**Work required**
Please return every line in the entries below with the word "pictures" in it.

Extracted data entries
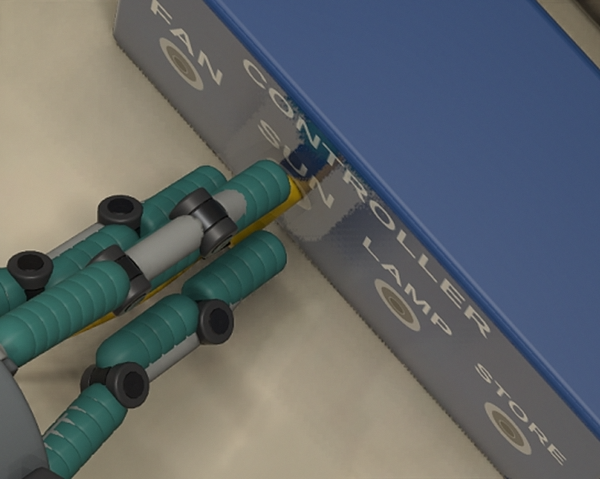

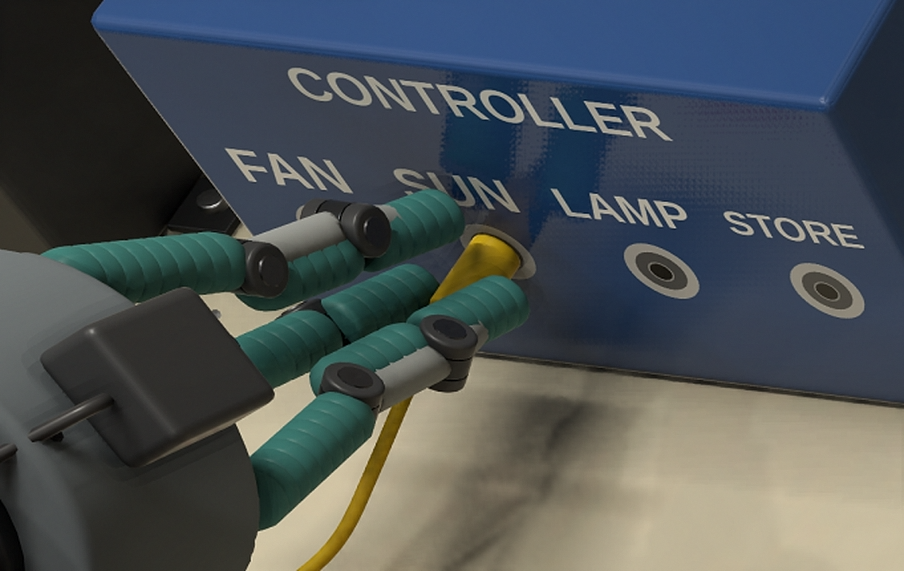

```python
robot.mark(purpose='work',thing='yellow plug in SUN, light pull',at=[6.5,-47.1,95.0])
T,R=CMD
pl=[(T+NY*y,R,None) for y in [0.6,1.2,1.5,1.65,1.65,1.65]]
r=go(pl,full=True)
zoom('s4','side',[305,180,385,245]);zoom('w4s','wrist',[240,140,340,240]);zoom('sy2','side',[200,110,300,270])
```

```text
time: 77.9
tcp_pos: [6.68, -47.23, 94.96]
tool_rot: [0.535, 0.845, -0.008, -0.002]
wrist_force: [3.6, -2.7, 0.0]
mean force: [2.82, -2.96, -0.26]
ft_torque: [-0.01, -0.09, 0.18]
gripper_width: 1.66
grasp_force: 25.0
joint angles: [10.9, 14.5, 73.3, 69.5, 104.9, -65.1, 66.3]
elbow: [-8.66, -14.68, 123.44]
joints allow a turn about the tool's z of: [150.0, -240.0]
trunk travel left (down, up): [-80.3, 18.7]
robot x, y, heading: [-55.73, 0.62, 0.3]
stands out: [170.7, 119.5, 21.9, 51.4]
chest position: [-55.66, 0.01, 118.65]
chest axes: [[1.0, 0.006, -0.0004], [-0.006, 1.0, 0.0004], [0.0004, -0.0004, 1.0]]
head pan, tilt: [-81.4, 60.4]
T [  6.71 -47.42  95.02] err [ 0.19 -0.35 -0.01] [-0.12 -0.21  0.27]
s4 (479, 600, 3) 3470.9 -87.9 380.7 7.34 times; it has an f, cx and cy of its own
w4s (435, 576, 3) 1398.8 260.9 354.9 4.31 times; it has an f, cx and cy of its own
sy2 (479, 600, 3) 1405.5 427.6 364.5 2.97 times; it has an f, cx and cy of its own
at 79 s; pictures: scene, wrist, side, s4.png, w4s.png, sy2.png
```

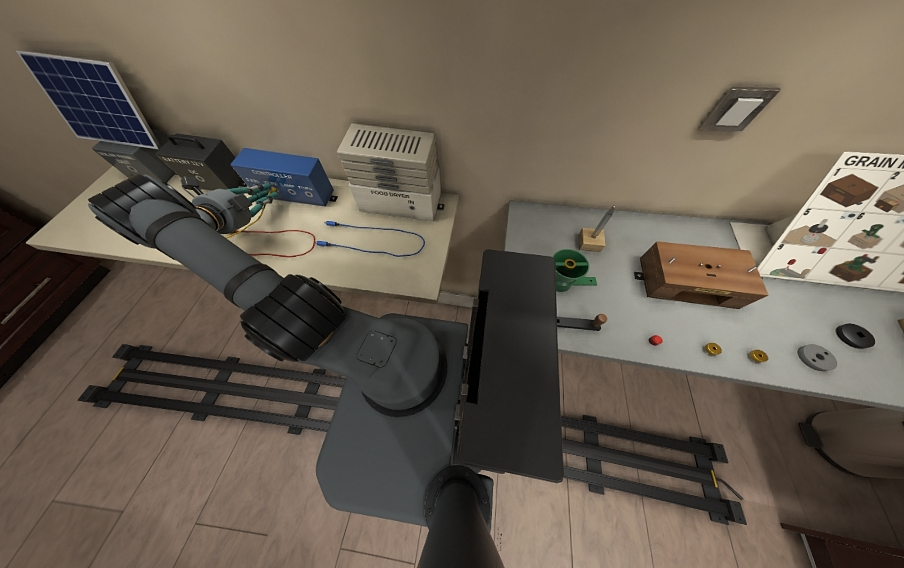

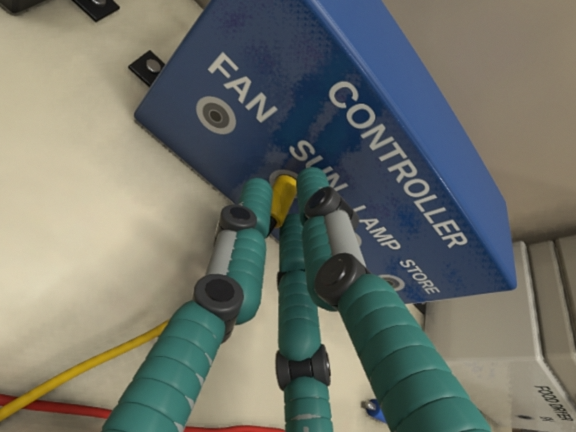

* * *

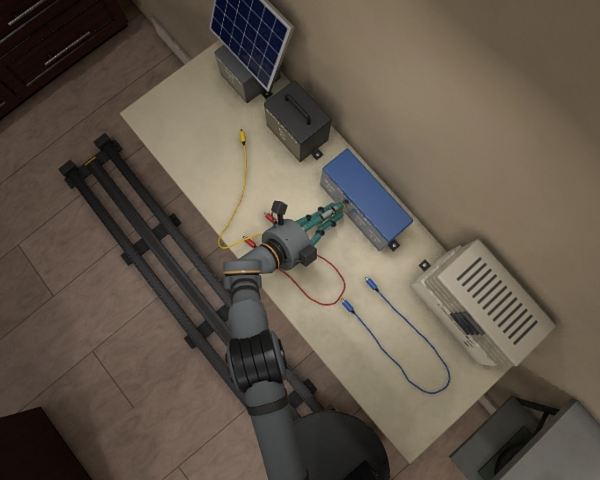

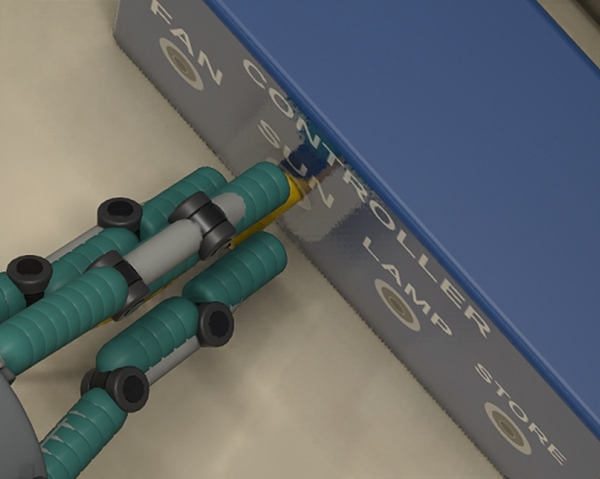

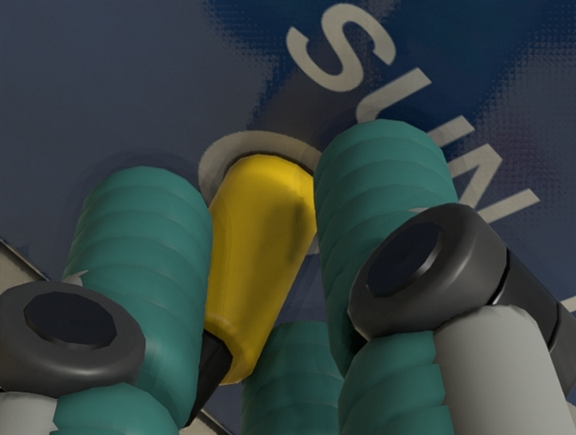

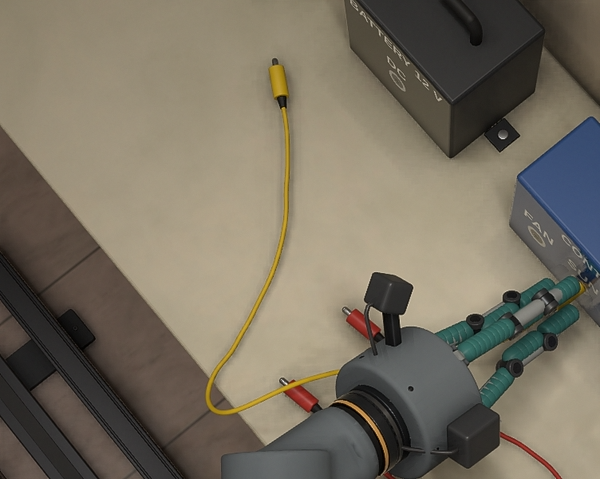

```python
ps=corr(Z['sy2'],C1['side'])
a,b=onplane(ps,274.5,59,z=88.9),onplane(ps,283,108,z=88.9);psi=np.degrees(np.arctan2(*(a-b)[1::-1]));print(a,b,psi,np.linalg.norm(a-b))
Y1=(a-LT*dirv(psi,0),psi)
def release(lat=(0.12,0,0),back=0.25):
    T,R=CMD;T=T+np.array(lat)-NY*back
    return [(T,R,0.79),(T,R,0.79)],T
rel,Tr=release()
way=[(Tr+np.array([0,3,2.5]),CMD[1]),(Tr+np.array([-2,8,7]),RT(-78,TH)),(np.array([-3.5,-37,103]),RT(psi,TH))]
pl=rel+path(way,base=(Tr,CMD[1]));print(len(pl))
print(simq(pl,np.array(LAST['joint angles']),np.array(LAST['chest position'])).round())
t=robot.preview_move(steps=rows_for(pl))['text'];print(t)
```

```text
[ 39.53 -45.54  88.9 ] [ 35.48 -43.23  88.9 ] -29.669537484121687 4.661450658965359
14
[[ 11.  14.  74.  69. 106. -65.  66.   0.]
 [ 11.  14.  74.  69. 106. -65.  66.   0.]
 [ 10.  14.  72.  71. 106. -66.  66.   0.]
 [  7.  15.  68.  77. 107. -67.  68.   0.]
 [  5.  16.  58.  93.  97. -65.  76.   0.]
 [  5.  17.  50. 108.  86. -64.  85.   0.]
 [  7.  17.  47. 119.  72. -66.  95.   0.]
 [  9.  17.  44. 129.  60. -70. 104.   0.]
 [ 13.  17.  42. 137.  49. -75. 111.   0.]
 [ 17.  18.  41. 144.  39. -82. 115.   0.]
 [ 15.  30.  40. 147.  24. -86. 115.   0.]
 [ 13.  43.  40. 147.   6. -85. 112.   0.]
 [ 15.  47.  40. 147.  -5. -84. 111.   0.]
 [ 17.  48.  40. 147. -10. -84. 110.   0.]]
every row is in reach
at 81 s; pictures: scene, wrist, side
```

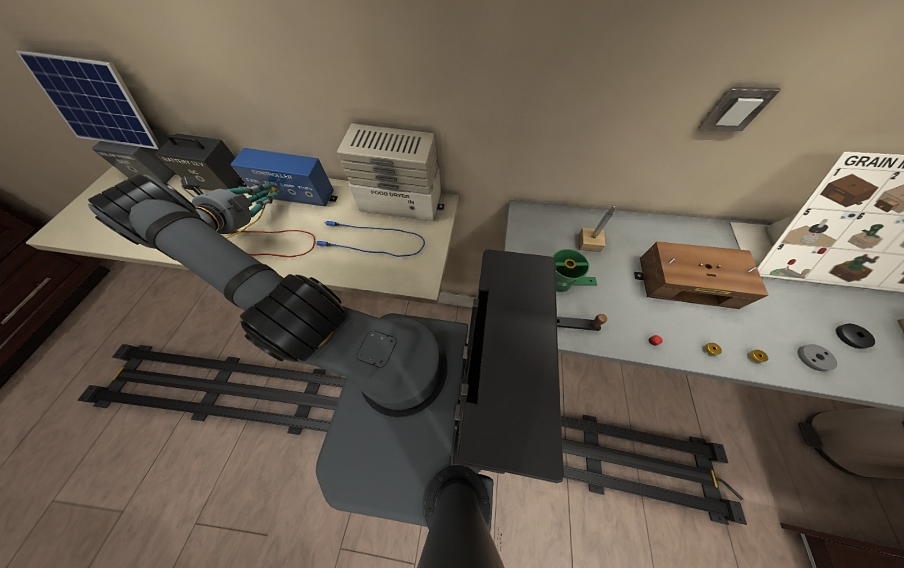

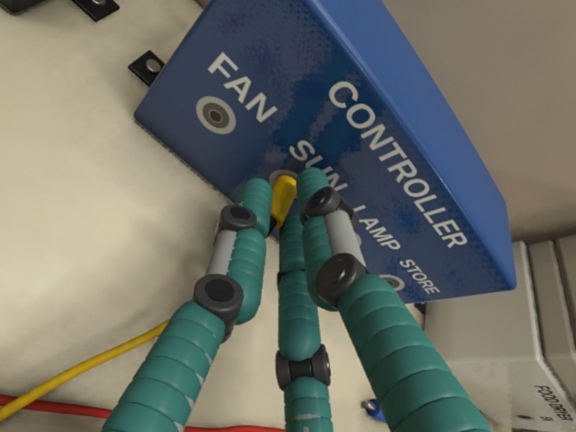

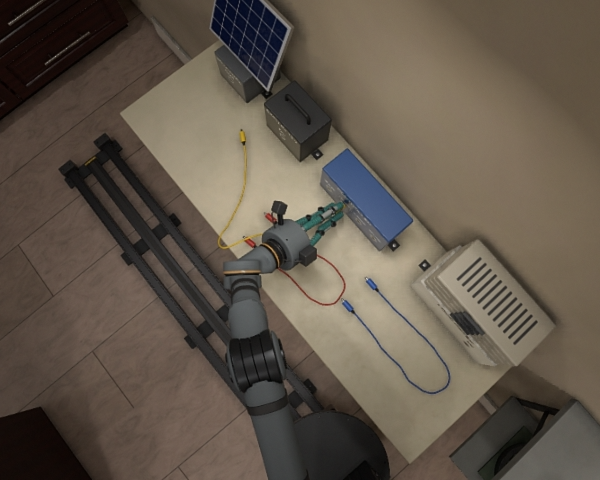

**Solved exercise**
at 79 s; pictures: scene, wrist, side, s4.png, w4s.png, sy2.png
at 81 s; pictures: scene, wrist, side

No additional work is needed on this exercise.